I don’t know whether anyone wrote ‘Tattered sky’ in a poem before. Maybe it was me. I haven’t met a poet in whose life memory and forgetting are so mixed up. Even if I wrote, maybe I had forgotten it..

Still, I am sure I am the first poet to write ‘tattered sky in the lake’ for the first time in the world. Otherwise, ask those crows pecking it to tatters. Or ask the kingfishers who fly in that tattered sky.

It is not the first time it is happening, you know?

I have cried in keka and kakali meters. I have begged in kalakanchi. I have lied in kalyani. I have laughed and guffawed  in anushtup and sardula vikriditham. I have masturbated in slathakakali, and ****** in anna nada, and let it flow innathonnatha. I have dozed in manjari and died in maakandamanjari. I have gone mad in mandakranta, and have lost myself in meters i don’t know the names of.

Two nuns who went to Aluva river sands to pay annual obeisance to the dead to Jesus

One day, while going via Aluva, i saw two nuns. They were two poor women going to Aluva river sands to pay to Jesus the annual obeisance to the dead.  One among them had the looks of my mother, and the other, that of my girl friend at the church compound. Even when i recited aloud VG Thampi’s lines ‘I am Jesus, unfinished’ they didn’t listen to it. They were not in any way related to me. Then, i was a handicapped Jesus.

It is not the first time it is happening, you know?

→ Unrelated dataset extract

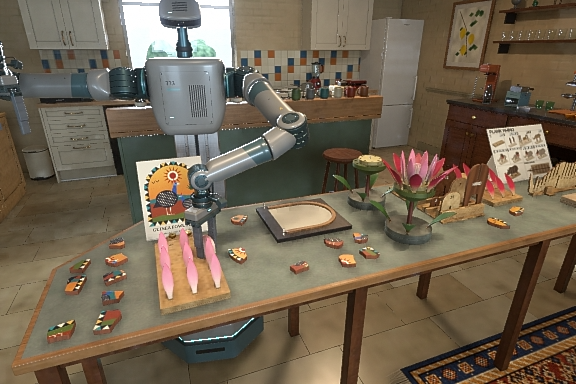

I have cried in keka and kakali meters. I have begged in kalakanchi. I have lied in kalyani. I have laughed and guffawed  in anushtup and sardula vikriditham. I have masturbated in slathakakali, and ****** in anna nada, and let it flow innathonnatha. I have dozed in manjari and died in maakandamanjari. I have gone mad in mandakranta, and have lost myself in meters i don’t know the names of.

My name was Shemeer then

In the hospital at NAD, my job was to sleep in the place of that fat insomniac doctor. My name then was Shemeer. I can’t prove through my writing how well I performed my job snoring loudly all the way.  I don’t think anyone would have worked like this so totally oblivious of oneself. My sleep was not in the least affected by the rounded ******* of doctor’s jasmine vine of a wife, or by the odour (i wanted to say smell) which was capable of bringing the dead back to life. Moreover, his two candle-like daughters used to play hopscotch on my bed sheet, which was my work place.  But what to say? They dismissed me from my job for opening my eyes a wee bit on a day at dusk. I heard a shriek. That too, a familiar one. They had brought Madhavi Chothi to the hospital when her asthma got worse. True, i did open my eyes. I am Shemeer, the one who was dismissed from his job for the first time in history, for having startled awake from sleep.

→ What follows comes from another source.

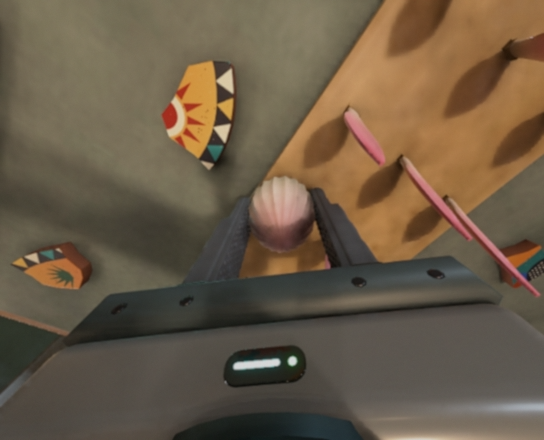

It is not the first time it is happening, you know?

I have cried in keka and kakali meters. I have begged in kalakanchi. I have lied in kalyani. I have laughed and guffawed  in anushtup and sardula vikriditham. I have masturbated in slathakakali, and ****** in anna nada, and let it flow innathonnatha. I have dozed in manjari and died in maakandamanjari. I have gone mad in mandakranta, and have lost myself in meters i don’t know the names of.

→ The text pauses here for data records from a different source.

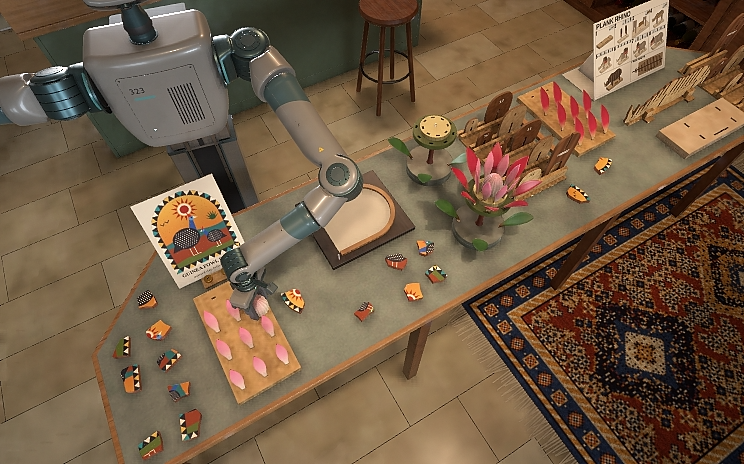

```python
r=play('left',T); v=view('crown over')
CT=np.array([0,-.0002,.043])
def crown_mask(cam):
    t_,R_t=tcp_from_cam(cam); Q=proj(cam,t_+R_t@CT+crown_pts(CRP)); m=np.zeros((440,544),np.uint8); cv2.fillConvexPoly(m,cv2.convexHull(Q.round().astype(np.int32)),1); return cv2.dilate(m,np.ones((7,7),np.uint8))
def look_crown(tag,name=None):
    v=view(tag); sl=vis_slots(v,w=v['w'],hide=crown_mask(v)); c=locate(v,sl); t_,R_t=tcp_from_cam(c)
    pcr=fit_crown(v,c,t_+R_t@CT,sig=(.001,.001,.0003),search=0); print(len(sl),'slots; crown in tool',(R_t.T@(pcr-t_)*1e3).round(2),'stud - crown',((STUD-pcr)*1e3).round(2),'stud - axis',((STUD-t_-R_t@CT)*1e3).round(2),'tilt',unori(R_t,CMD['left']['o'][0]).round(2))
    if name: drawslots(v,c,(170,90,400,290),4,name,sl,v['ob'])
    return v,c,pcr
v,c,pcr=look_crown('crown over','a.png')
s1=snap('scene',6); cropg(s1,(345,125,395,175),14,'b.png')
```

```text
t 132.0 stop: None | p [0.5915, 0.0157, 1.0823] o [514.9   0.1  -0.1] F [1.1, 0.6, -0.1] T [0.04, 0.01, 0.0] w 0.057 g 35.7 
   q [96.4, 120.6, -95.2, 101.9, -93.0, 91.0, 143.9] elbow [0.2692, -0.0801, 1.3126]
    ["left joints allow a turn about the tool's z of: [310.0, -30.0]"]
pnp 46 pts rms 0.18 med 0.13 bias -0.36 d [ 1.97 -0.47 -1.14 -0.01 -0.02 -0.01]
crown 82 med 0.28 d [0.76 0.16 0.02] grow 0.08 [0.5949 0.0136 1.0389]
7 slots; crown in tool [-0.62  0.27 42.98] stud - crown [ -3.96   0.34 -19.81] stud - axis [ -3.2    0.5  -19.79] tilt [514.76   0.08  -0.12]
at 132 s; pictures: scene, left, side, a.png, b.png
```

One could have adjusted at least a day..**

Something that smelt of breast milk. I think my name was Shinto or so at that time. I was an altar boy who had lost his belief in names after having cognac from a bar in Chicago. There was a little bird too. From that day, i developed the habit of calling even a crow a little bird. Whatever it maybe, there was a little bird. And that bird was building a nest. The bird brings the twigs, strands of hay, a bit of a flex sheet broken at the edge of a word. The bird brings a red wire, the bird brings. It was beginning to take life in the address ‘The Little Bird, Nest, Tree PO ‘. A day. A week. An year. Yes, it took a long, long time. Bird, nest, tree.. tree, nest, bird.. The moment i asked ‘Hey little bird, don’t you have kids?’,  it flew away. Here it comes with its little ones to occupy its home. Yes, that very day. On that day, just after those who won the tender contract, had cut that tree down. This was too much. They could have adjusted at least a day..

It is not the first time it is happening..
Translated by C.S Venkiteswaran
Kuzhur Wilson Aug 2014
On the 9th, I was driving in a hurry from Jerusalem to Jerico, laden with kisses for you.  A cop waved me down at the Bank junction at Aluva. Unnerved, the car hit something. All your kisses scattered on the road. My hands, legs, face and ***** blushed with gashes. My kisses for you lay around in the middle of the road. The orphan kids from Janaseva were picking them up. They packed them in their sling bags. A beggar woman who was passing by picked up one to smell it. College going kids make fun of my kisses for you. A cop tramples one of them with his boot.  A pock marked tipper truck crushes it under its wheels. A procession agitating for drinking water marches past it. My kisses for you are strewn in the middle of the road and holler for the moistness of your lips. Covered in a sheet woven with wounds, I lie on a hospital bed. Lamenting 'my kisses, my kisses’, you catch a flight and land in Nedumbassery.  You come to see me. In haste, you forget to buy me oranges.

I kept looking at you.
It was raining outside.

I looked at your lips.
Then, all the flowers in the front yard roll in laughter.

I look at your throat.
Then, a white dove takes off from a mango tree.

I look at your ears.
Then, a thrush flies off seeking its mother.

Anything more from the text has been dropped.